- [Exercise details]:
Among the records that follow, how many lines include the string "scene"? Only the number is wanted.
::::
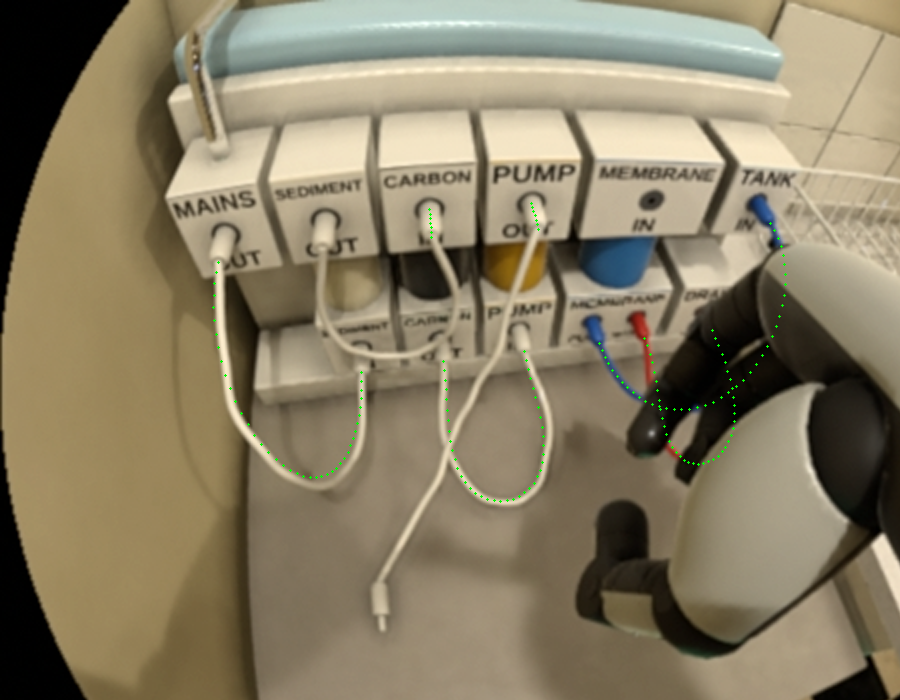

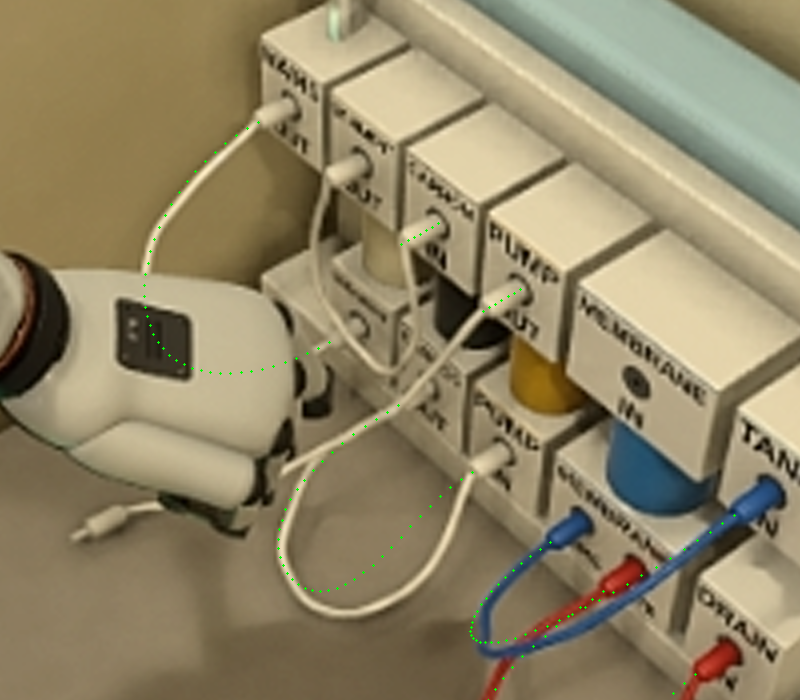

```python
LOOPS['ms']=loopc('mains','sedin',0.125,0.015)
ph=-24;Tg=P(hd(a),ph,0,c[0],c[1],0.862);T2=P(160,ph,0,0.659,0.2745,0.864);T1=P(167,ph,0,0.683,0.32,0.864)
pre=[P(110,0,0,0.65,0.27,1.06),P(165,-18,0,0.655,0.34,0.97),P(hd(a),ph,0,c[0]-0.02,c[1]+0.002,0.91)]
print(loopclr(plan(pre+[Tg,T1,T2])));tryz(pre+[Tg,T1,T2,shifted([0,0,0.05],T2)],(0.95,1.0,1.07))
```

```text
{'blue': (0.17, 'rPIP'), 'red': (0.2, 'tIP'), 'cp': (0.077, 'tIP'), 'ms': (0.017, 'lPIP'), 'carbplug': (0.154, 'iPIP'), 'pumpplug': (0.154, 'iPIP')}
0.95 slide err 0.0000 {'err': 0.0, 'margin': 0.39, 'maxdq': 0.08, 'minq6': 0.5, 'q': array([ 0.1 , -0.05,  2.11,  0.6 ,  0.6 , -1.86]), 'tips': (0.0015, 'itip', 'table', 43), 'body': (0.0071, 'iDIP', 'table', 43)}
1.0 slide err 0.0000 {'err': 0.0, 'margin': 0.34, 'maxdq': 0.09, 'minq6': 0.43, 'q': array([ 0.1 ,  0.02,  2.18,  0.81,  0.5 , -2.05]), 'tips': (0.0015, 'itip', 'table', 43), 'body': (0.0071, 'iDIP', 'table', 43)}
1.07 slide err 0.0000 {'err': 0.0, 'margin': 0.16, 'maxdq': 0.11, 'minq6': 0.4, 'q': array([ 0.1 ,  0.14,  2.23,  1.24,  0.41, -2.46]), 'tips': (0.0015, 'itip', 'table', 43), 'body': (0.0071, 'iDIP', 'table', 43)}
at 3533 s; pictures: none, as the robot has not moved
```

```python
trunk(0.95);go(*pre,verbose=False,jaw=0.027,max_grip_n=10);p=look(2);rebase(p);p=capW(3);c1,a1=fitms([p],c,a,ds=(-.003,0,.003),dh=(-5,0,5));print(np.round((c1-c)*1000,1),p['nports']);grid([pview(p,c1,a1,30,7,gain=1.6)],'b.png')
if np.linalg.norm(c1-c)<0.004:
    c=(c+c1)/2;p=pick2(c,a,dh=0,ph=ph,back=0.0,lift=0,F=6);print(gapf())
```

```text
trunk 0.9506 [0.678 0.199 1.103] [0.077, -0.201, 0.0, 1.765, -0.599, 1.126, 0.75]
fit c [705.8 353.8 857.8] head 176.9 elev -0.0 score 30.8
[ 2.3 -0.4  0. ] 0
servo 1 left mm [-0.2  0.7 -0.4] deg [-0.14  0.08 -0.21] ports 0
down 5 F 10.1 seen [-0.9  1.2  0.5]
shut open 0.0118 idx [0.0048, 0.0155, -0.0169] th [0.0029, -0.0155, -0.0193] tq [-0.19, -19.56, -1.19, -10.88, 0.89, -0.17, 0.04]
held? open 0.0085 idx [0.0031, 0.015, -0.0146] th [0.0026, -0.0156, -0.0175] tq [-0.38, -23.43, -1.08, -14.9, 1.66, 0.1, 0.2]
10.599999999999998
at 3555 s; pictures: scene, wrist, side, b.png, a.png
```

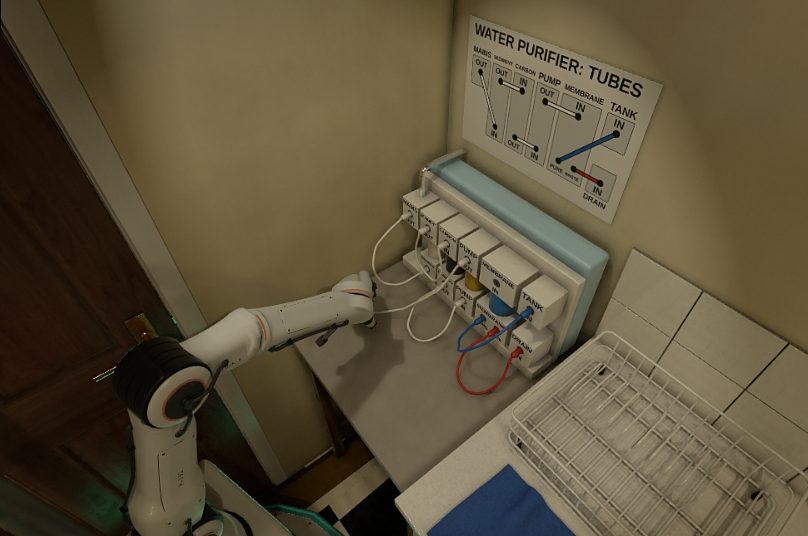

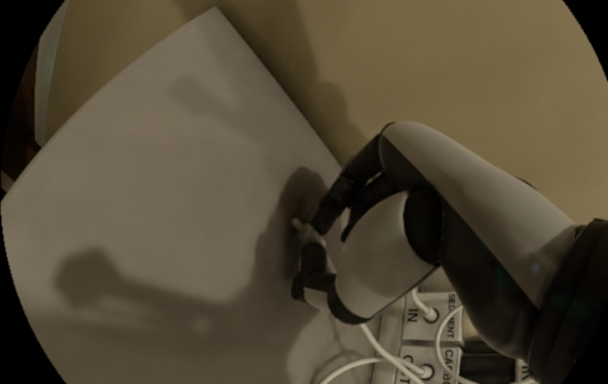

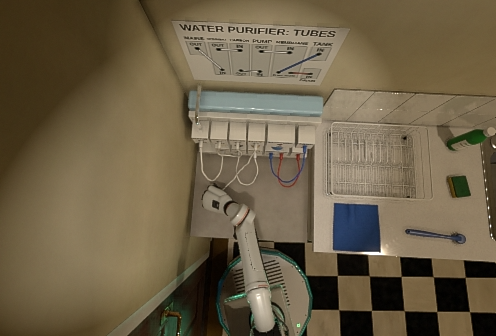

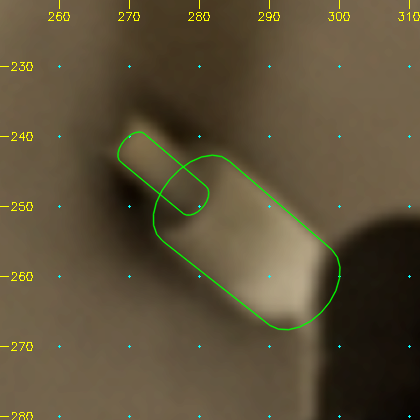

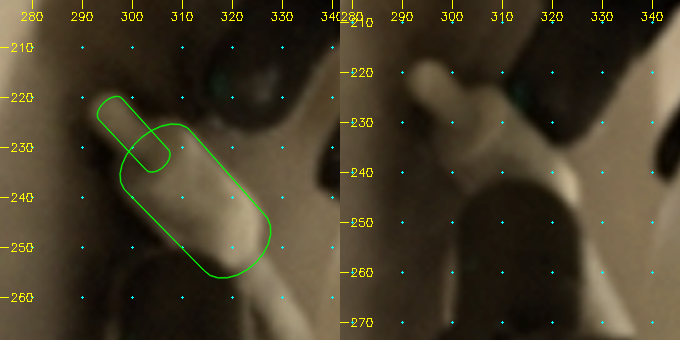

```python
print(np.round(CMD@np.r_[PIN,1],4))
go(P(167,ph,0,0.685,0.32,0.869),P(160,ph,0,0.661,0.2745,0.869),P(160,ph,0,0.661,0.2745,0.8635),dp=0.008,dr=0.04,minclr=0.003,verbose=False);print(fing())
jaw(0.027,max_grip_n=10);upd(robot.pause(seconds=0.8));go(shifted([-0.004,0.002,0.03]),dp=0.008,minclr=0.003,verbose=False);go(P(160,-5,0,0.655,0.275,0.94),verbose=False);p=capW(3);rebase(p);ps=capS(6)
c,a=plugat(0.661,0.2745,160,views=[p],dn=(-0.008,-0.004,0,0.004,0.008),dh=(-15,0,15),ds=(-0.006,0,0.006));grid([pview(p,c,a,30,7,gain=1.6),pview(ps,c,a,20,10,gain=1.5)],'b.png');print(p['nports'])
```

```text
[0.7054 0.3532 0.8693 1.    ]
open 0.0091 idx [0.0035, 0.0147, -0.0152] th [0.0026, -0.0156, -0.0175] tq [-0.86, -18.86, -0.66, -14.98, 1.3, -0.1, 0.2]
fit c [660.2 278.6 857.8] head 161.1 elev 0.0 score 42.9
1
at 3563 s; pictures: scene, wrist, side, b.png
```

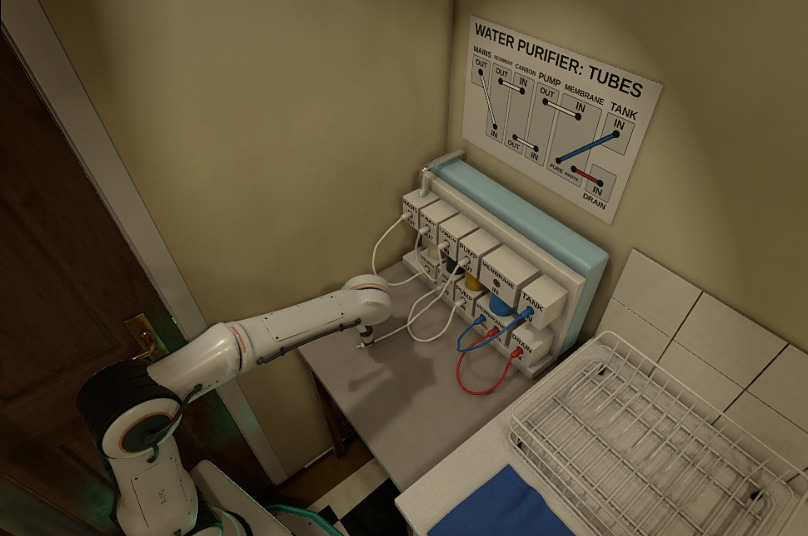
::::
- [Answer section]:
2